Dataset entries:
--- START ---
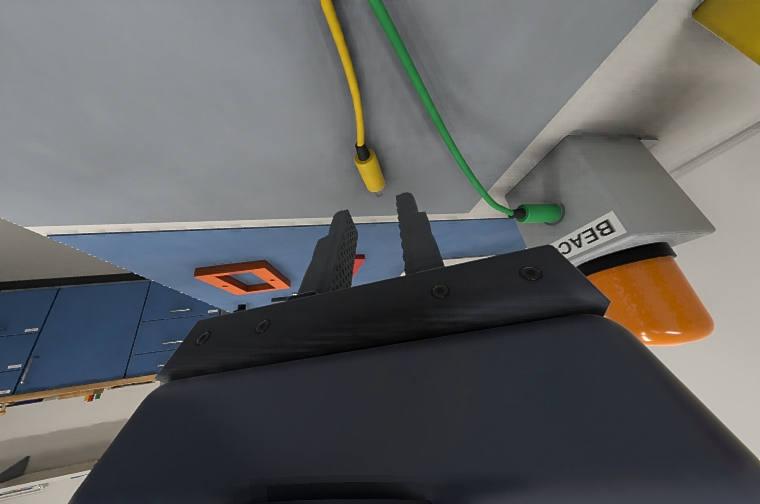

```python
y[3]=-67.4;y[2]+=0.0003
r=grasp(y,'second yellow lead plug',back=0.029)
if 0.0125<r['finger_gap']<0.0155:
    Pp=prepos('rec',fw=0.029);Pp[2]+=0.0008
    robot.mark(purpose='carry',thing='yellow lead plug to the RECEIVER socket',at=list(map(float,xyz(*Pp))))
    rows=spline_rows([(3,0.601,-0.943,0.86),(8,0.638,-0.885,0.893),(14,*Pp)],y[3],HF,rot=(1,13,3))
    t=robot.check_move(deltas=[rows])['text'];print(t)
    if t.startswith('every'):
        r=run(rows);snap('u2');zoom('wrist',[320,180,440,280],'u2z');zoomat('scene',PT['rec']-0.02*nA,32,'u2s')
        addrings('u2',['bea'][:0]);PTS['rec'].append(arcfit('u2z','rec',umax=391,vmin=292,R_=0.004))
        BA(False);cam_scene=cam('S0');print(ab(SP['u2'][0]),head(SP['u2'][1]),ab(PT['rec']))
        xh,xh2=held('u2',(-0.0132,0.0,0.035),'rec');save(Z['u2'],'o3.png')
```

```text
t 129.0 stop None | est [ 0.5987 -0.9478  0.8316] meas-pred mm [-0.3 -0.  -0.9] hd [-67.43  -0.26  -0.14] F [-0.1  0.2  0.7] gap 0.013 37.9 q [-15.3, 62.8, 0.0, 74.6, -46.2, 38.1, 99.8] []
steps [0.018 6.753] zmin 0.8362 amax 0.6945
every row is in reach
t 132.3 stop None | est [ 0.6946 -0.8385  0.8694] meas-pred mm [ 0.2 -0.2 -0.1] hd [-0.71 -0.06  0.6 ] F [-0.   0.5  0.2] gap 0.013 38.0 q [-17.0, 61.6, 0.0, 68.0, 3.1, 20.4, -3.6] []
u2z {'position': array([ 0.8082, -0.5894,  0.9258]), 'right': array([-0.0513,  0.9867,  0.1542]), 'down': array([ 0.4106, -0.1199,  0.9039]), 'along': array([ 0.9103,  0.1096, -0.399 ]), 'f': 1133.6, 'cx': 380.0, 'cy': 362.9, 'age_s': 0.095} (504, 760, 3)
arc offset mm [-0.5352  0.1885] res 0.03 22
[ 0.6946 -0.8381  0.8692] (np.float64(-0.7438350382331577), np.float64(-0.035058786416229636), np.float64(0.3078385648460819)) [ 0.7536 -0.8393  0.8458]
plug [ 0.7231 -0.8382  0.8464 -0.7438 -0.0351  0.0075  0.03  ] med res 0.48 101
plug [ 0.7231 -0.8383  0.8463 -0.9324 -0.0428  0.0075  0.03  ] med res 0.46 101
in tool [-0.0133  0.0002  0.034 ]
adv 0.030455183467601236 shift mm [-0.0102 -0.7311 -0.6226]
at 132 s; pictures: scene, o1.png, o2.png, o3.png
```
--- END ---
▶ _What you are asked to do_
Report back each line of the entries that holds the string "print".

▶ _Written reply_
    t=robot.check_move(deltas=[rows])['text'];print(t)
        BA(False);cam_scene=cam('S0');print(ab(SP['u2'][0]),head(SP['u2'][1]),ab(PT['rec']))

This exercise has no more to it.